Yang Muda Yang Bercinta
Oleh: K.H. Abdurrahman Wahid
Saya sangat terpengaruh oleh novel Andre Gide, itu pemenang hadiah Nobel untuk sastra dari Perancis. Judulnya adalah La Porte Etroite, Gerbang Yang Sempit. Diambilkan dari potongan salah satu ayat dalam Bijbel. Begitu terpengaruh saya oleh novel tersebut, sampai-sampai anak saya yang pertama saya beri nama pelaku utama novel tersebut, Alissa.
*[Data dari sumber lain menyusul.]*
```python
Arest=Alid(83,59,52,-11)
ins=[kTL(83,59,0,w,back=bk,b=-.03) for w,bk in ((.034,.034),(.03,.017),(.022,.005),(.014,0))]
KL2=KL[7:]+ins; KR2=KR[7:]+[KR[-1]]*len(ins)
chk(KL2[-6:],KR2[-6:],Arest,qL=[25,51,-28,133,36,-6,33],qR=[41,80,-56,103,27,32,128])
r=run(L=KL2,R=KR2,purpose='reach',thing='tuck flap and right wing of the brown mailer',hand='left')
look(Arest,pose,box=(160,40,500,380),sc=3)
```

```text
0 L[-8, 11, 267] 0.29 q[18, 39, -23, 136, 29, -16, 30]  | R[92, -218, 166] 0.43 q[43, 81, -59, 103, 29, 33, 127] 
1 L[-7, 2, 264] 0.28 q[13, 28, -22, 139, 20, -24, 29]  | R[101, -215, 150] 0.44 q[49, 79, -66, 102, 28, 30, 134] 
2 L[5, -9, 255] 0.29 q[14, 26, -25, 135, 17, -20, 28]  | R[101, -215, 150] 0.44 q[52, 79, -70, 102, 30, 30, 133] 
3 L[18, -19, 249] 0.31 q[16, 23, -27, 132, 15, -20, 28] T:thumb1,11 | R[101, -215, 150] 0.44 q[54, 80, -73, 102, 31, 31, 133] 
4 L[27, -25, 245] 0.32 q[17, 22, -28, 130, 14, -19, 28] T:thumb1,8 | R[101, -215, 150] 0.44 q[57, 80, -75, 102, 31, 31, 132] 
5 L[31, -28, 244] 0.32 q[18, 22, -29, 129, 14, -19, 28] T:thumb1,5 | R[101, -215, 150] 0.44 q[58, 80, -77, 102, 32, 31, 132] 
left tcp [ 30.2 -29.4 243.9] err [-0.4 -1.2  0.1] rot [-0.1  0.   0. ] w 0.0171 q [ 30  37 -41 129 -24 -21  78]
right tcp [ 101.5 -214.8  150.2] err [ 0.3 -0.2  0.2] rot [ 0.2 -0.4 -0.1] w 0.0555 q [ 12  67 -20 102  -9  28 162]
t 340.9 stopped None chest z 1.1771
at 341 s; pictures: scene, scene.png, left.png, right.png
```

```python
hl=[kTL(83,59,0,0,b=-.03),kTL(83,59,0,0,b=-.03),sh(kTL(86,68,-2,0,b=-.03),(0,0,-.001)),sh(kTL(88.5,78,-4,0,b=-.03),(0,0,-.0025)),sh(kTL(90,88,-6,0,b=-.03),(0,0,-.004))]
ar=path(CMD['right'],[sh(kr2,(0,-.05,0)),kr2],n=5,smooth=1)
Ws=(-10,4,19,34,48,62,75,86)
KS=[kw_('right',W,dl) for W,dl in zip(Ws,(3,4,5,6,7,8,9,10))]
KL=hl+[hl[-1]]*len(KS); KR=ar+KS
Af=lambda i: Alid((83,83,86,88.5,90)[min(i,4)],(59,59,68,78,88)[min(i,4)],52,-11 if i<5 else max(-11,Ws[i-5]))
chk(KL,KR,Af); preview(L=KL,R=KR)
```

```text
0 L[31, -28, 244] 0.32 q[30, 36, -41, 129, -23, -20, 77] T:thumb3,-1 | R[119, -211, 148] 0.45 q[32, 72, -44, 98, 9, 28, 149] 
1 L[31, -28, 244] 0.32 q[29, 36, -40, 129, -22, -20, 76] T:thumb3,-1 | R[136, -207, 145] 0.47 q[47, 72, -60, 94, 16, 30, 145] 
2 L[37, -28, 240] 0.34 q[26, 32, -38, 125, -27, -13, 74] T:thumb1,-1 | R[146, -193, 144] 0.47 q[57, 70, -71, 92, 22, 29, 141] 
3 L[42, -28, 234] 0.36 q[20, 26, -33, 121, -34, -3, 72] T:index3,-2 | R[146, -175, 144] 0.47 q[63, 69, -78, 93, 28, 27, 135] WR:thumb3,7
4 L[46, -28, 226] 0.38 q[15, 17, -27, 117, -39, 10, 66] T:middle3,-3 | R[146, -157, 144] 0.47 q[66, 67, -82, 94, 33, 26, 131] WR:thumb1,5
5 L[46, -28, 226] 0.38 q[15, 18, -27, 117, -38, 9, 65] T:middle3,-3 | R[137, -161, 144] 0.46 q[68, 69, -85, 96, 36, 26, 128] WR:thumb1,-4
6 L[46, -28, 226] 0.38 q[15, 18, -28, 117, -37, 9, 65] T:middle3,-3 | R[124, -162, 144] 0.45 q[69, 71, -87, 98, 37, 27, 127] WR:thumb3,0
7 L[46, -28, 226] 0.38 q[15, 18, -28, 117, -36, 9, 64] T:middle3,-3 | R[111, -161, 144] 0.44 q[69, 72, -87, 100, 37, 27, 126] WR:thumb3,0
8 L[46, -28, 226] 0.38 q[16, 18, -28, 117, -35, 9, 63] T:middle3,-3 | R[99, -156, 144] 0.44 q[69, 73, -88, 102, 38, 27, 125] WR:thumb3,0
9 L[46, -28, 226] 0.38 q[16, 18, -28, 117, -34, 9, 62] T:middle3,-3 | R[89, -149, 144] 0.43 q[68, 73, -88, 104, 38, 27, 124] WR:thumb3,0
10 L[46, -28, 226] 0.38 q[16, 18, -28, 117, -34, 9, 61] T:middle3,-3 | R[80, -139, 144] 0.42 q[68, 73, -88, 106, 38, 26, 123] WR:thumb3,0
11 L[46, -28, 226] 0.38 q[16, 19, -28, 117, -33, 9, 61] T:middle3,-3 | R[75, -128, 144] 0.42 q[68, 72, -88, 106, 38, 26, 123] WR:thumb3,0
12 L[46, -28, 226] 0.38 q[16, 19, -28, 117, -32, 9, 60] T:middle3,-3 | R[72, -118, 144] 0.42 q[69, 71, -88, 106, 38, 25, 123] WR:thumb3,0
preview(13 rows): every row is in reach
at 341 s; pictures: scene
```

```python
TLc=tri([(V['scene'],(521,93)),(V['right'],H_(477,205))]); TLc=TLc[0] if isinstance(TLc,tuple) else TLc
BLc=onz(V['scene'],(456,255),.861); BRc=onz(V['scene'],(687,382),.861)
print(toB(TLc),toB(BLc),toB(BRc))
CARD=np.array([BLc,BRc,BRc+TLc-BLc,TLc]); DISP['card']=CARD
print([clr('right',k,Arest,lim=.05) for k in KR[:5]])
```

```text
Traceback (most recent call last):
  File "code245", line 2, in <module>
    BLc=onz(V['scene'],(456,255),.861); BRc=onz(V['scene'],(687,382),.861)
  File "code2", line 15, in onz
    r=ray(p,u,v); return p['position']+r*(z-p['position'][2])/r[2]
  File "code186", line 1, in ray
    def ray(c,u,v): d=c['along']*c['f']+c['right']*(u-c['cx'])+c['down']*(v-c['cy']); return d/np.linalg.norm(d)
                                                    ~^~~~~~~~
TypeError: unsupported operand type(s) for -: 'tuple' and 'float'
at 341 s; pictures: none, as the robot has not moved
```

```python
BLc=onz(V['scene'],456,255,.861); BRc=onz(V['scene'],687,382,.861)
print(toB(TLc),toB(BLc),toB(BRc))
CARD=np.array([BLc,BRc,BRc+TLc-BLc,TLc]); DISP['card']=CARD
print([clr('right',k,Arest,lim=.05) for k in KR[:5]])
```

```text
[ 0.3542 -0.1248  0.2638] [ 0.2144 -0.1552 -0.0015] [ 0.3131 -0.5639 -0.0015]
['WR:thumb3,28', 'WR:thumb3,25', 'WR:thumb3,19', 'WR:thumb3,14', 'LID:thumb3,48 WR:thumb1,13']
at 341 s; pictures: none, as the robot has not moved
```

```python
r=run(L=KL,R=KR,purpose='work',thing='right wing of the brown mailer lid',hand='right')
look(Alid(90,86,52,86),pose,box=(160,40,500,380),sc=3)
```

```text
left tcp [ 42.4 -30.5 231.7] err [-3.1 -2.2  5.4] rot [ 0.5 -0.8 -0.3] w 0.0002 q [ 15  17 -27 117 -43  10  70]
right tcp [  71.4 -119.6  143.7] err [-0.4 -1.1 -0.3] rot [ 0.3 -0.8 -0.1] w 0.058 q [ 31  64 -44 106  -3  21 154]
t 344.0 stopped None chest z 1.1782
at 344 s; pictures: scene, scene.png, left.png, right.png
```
Kisahnya sederhana saja. Seorang pemudi dari zaman kuda gigit besi mencintai saudara sepupunya sendiri. Tetapi pemudi Alissa lebih tua dua tahun dari umur sang pacar, Jerome. Kemelut kejiwaan lalu tidak terhindarkan lagi: apakah akan diteruskan, dengan Alissa memaksakan sesuatu yang merugikan atas sang kekasih, yang saat ini sudah rela? Bagaimana nanti kalau lalu menyesal, bukankah rasa berdosa akan menghantui diri Alissa seterusnya?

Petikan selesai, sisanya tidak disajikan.